I will be continuing to learn more about experiments done on split-brain patients like Joe, and in my future posts I will discuss more about how the corpus callosotomy procedure works and the differences between partial and complete agenesis of the corpus callosum.

 

Sand, Rheanna. “Split-Brain Syndrome.” Encyclopædia Britannica , Encyclopædia Britannica, Inc. , 19 May 2016, www.britannica.com/science/split-brain-syndrome.

Markmcdermott, director. Split-Brain Patient ‘Joe’ Being Tested with Stimuli Presented in Different Visual Fields . YouTube, 5 May 2010, www.youtube.com/watch?v=aCv4K5aStdU.

Comments

  1. clopezsilva says:

    I have always found Split-Brain Syndrome quite phenomenal; in a patient like Joe, it’s clear from the beginning he understands the disconnection that exists between his two hemispheres and yet, he struggles to perform simple tasks that require their cooperation. Some might say the results of this study are somewhat counterintuitive: how can he easily draw a pan and yet be unable to vocalize the word? But this is what makes neuroscience such an exciting field. We tend to think of the human brain as a single unit that is responsible for making sense of reality, but what we can learn from patients like Joe is that our perception and interactions with the world are the result of an intricate process of coordination between independent regions of the brain; when this connection is interrupted by the severing of the corpus callosum, problems such as Split-Brain Syndrome arise.

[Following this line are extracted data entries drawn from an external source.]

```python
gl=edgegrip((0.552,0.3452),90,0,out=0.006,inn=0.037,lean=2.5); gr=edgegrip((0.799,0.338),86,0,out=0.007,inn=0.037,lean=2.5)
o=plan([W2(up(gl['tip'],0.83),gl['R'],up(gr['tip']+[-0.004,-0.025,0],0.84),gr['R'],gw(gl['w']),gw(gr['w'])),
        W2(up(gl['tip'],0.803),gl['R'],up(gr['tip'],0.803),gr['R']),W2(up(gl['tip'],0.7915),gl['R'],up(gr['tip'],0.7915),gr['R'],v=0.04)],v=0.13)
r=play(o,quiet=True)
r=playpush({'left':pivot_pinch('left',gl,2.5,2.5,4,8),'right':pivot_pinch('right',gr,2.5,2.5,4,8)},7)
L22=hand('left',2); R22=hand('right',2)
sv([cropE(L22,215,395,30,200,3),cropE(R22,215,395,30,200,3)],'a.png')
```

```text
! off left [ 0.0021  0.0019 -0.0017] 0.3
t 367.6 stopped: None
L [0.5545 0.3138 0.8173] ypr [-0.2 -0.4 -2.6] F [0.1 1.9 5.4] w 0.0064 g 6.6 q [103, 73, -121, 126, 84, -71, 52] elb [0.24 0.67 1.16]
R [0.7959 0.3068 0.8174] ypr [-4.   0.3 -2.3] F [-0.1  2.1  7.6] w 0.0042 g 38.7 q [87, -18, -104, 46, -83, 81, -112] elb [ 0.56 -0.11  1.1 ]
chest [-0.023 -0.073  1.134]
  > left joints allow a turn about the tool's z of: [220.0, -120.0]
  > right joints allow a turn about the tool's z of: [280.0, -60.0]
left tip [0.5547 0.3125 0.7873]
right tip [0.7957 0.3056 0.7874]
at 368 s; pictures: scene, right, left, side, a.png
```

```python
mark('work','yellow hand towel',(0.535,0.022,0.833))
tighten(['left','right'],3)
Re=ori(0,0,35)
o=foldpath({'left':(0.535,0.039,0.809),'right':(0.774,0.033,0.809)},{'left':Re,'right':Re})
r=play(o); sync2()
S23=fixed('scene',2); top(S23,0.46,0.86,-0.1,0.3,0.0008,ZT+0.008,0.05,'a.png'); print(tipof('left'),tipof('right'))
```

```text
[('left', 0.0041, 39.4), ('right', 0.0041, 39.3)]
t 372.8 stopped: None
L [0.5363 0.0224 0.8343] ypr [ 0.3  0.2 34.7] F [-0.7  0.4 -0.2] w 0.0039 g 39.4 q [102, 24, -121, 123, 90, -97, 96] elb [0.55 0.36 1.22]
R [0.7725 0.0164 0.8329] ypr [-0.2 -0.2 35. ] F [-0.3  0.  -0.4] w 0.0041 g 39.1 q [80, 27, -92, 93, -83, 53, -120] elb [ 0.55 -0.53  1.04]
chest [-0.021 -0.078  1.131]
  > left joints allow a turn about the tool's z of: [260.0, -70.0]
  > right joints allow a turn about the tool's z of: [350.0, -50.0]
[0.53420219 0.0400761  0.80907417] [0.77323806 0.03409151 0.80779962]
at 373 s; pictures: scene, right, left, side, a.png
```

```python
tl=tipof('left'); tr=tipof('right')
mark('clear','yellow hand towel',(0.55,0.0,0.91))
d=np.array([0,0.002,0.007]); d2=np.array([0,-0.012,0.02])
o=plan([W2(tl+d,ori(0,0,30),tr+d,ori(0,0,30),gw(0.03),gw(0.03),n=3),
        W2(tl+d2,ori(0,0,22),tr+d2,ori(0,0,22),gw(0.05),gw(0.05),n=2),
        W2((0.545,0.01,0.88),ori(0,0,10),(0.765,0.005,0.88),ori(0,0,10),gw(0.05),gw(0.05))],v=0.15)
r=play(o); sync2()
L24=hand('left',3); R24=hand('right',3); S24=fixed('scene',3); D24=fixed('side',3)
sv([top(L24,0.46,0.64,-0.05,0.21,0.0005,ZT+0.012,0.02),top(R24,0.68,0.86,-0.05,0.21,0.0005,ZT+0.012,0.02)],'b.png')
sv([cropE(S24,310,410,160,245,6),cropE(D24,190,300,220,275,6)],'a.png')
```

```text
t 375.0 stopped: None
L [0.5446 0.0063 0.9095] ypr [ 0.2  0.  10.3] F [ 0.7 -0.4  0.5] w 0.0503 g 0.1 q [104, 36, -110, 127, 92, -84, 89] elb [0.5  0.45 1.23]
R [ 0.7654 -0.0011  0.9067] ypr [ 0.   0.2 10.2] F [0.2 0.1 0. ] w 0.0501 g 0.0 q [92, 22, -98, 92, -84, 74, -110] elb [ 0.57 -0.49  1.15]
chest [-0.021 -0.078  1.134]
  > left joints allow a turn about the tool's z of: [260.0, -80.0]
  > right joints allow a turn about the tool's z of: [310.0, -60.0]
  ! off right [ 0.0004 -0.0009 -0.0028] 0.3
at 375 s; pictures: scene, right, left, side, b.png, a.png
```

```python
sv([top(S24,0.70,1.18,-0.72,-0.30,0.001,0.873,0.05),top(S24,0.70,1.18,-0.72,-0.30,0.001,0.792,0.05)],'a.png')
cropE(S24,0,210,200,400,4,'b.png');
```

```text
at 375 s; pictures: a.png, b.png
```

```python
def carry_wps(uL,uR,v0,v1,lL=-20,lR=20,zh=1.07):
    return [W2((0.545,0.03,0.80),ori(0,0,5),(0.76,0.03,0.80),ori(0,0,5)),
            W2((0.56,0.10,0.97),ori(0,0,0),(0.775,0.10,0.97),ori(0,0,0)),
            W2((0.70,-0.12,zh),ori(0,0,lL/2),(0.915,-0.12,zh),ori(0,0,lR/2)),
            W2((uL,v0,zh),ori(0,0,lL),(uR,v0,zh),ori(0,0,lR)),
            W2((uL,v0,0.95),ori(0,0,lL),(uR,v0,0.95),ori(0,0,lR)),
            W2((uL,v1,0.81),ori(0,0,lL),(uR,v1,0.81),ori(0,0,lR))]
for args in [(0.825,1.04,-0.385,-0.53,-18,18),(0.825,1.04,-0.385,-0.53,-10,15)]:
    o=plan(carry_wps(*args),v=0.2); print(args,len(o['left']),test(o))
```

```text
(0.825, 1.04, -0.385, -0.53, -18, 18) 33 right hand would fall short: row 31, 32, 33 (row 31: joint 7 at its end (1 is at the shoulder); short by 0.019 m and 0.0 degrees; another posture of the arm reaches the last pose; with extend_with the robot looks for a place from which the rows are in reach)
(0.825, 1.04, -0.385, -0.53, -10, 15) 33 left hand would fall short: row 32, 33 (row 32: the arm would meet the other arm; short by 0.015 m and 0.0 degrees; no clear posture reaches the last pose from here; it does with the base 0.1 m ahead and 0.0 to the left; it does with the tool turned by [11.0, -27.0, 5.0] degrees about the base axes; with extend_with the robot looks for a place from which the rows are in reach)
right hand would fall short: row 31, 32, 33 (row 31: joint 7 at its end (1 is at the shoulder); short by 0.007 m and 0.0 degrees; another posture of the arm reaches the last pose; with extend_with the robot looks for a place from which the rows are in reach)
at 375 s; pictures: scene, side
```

    I really look forward to reading your next entries as your project develops and learning more not only about Split-Brain Syndrome but also about other conditions of the corpus callosum. For example, I wonder how the processes such as language acquisition and motor development of an infant suffering from agenesis of the corpus callosum (or as you mentioned, partial agenesis) might differ from those of a healthy one. It would be a really interesting read!

  2. First of all, I think your cousin’s story is amazing, extraordinary, and gives hope to others suffering like he had. These kinds of stories are what make me want to study the brain and how concussions and other traumatic events affect our functionality, like how you asked how the corpus callosotomy affects the functionality of those patients. It’s fascinating and confusing to us who have a fully intact brain, how people like Joe after the surgery can only name the object if they see it with their right eye and can only draw it if they see it with their left eye. These patients allow us to observe the effects and roles of the two hemispheres of the brain and what each one is able to do depending on where the individual received the stimulus, they also highlight the intricate circuits and wiring in the brain that we take for granted every day. This somewhat relates to those with second impact syndrome, which is when one person gets a concussion on top of another one, in that their corpus callosum is greatly deteriorated and have difficulties in similar aspects that split-brain patients have, but obviously to a lesser extent since they still have a connection albeit a weaker one. I think that you have chosen a great topic that I and I’m sure many others find interesting and want to find out more. I look forward to following your research throughout the summer!